Der Gemischte Ausschuss verfügt ausserdem über die Kompetenz, neben dem Unterausschuss über Warenverkehr weitere Unterausschüsse oder Arbeitsgruppen einzusetzen, um ihn bei der Erfüllung seiner Aufgaben zu unterstützen (Abs. 3). Diese Unterausschüsse oder Arbeitsgruppen arbeiten im Auftrag des Gemischten Ausschusses (oder im Falle des Unterausschusses über Warenverkehr auf der Grundlage des in Anhang VII festgelegten Mandats).
Ausserdem kann der Gemischte Ausschuss den Vertragsparteien Änderungen des Hauptabkommens empfehlen (Abs. 5 Bst. a) und Änderungen der Anhänge und Appendizes zu diesem Abkommen beschliessen (Abs. 5 Bst. b).
Als paritätisches Organ fasst der Gemischte Ausschuss seine Beschlüsse im gegenseitigen Einvernehmen (Abs. 6). Für bindende Beschlüsse ist somit die Zustimmung aller Vertragsparteien erforderlich.
5.9 Kapitel 8: Streitbeilegung (Art. 8.1-8.11)
Kapitel 8 des FHA sieht ein detailliertes Verfahren zur Beilegung von Streitigkeiten im Zusammenhang mit der Auslegung oder Anwendung des Abkommens vor.
Falls die Streitigkeit sowohl Bestimmungen des Abkommens als auch WTO-Bestimmungen betrifft, kann sie gemäss Artikel 8.1 zu Anwendungs- und Geltungsbereich nach Wahl der beschwerdeführenden Partei entweder dem Streitbeilegungsverfahren des FHA oder demjenigen der WTO unterstellt werden (Abs. 2). Ein späterer Wechsel des Verfahrens ist jedoch ausgeschlossen.
Gemäss Artikel 8.2 können die Streitparteien einvernehmlich auch auf Verfahren wie gute Dienste, Vergleich und Vermittlung zurückgreifen, einschliesslich während eines laufenden Streitbeilegungsverfahrens. Sie können entsprechende Verfahren jederzeit aufnehmen und beenden. Diese Verfahren sind vertraulich und lassen die Rechte der Vertragsparteien in allen weiteren Verfahren unberührt.

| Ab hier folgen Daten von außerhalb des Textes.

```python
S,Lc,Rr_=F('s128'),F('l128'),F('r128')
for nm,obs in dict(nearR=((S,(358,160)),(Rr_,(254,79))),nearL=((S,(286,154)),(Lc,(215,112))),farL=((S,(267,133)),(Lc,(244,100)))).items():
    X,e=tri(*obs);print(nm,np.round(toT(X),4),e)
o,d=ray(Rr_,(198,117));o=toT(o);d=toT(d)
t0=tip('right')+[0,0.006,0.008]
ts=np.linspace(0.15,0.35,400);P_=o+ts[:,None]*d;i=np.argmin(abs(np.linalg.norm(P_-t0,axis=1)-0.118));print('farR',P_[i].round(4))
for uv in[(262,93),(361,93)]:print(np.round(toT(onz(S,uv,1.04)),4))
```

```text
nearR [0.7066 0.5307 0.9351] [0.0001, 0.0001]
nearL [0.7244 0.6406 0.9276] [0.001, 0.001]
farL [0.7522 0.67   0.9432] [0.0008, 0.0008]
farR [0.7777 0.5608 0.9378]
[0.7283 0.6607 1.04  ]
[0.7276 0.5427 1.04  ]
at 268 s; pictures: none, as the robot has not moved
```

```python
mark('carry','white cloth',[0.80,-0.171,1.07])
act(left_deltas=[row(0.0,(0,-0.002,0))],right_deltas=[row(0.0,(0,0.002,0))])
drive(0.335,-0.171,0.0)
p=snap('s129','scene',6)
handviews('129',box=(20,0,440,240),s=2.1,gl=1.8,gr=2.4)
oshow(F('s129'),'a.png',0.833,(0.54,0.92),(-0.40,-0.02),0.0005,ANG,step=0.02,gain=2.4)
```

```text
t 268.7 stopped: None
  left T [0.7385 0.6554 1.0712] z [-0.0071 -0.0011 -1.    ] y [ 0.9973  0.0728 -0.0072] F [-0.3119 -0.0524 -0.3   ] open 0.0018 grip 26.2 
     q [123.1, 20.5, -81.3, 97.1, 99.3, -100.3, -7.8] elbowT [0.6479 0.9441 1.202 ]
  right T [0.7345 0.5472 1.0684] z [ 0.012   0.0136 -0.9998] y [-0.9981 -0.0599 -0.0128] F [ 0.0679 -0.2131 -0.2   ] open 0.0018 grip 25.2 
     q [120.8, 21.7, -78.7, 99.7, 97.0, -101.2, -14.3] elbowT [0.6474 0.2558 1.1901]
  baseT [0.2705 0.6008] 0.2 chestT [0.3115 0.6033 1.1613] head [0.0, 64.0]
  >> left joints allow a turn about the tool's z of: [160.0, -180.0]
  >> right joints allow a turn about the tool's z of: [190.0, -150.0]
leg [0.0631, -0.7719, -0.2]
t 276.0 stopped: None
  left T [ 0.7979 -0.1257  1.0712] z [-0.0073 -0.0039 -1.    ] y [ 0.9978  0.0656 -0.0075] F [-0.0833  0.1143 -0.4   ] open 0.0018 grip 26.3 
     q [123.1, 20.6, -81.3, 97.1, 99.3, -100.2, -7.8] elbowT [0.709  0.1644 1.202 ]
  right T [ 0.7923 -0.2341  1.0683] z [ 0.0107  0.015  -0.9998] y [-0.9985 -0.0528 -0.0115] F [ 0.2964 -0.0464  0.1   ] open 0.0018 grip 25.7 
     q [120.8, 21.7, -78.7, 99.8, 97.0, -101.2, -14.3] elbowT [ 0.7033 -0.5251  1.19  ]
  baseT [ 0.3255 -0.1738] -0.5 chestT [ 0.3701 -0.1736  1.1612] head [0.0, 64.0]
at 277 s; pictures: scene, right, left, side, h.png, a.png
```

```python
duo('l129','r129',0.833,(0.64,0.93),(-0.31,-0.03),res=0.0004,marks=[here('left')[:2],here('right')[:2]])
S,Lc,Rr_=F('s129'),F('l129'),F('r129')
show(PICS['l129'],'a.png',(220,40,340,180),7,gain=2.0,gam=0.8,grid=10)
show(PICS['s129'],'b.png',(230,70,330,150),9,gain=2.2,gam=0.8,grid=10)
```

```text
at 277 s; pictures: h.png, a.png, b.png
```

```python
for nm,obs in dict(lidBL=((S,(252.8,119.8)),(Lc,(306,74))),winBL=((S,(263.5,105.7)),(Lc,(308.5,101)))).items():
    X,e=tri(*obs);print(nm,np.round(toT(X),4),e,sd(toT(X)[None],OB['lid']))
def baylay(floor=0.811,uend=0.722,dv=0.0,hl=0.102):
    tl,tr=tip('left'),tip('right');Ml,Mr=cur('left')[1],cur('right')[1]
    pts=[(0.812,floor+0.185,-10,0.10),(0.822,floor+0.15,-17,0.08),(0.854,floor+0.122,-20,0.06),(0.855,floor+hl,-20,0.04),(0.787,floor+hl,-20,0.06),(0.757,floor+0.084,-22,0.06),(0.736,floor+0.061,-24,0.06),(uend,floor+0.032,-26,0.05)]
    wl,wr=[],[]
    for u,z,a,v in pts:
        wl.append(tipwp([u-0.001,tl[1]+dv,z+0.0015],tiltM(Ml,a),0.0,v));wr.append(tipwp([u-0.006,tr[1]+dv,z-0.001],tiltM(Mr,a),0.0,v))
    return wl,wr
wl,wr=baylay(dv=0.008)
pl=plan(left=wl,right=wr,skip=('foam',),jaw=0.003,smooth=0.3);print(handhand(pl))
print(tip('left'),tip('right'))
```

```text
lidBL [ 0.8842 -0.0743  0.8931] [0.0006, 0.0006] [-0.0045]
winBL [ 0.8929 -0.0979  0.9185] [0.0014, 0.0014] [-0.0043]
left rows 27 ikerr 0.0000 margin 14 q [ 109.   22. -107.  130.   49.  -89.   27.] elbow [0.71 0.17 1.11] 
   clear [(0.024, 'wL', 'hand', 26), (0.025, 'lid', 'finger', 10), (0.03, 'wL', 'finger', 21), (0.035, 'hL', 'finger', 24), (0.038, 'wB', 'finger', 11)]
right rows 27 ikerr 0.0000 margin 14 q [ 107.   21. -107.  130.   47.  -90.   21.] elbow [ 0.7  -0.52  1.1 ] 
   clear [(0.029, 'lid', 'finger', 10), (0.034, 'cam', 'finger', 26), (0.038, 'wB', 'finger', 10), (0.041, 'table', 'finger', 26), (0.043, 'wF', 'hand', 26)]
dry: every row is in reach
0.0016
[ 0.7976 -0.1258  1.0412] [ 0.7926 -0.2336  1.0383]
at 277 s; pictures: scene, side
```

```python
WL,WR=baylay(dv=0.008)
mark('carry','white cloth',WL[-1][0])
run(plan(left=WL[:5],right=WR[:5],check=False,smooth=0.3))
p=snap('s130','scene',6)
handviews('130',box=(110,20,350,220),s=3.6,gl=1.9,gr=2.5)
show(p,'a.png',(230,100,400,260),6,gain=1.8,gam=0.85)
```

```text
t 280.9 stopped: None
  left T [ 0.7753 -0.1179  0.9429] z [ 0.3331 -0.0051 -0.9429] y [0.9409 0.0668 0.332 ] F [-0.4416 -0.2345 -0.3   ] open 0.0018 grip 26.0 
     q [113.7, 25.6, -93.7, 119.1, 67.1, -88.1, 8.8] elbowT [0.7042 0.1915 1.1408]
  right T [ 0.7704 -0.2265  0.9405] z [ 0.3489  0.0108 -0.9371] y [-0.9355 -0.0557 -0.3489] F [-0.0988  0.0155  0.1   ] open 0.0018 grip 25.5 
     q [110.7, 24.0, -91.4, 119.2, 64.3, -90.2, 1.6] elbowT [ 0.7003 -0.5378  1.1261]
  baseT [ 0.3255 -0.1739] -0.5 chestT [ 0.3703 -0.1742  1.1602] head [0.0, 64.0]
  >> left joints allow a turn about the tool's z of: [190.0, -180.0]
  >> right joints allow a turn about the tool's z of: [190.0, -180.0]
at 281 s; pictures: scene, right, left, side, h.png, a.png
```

Artikel 8.3 regelt die formellen Konsultationen , die die Streitparteien vor dem Gemischten Ausschuss abhalten müssen, bevor sie die Einsetzung eines Schiedsgerichts verlangen können. Die Vertragspartei, die um Konsultationen ersucht, unterrichtet auch die am Streit nicht beteiligten Vertragsparteien über ihr Gesuch (Abs. 2). Im Falle einer einvernehmlichen Lösung der Angelegenheit werden die anderen Vertragsparteien informiert (Abs. 6).
Falls der Streitpunkt nicht innerhalb von 60 Tagen (in dringlichen Angelegenheiten innerhalb von 30 Tagen) mittels des oben erwähnten Konsultationsverfahrens bereinigt werden kann oder falls die Konsultationen nicht innerhalb der im Abkommen festgelegten Fristen abgehalten werden (bei dringlichen Angelegenheiten innerhalb von 15 Tagen, für alle anderen Angelegenheiten innerhalb von 30 Tagen, sofern die Vertragsparteien keine andere Frist vereinbart haben) oder aber falls die um Konsultationen ersuchte Vertragspartei nicht innerhalb von 10 Tagen nach Erhalt des Gesuchs geantwortet hat, kann die beschwerdeführende Vertragspartei gemäss Artikel 8.4 die Einsetzung eines Schiedsgerichts beantragen (Abs. 1). Das Schiedsgericht besteht aus drei Mitgliedern, wobei die beschwerdeführende Partei und die Partei, gegen die Beschwerde erhoben wurde, je ein Mitglied ernennen. Die freiwilligen Regeln des vom Abkommen vom 18. Oktober 1907 6⁶ zur friedlichen Erledigung internationaler Streitfälle vorgesehenen ständigen Schiedshofes ( Permanent Court of Arbitration ) sind für die Einsetzung des Schiedsgerichts anwendbar (Abs. 3). Die Vertragsparteien, die nicht am Streit beteiligt sind, können unter gewissen Bedingungen am Schiedsverfahren teilnehmen (Abs. 6).
Die freiwilligen Regeln des ständigen Schiedshofes gelten gemäss Artikel 8.5 über die Verfahren des Schiedsgerichts auch für das Schiedsverfahren.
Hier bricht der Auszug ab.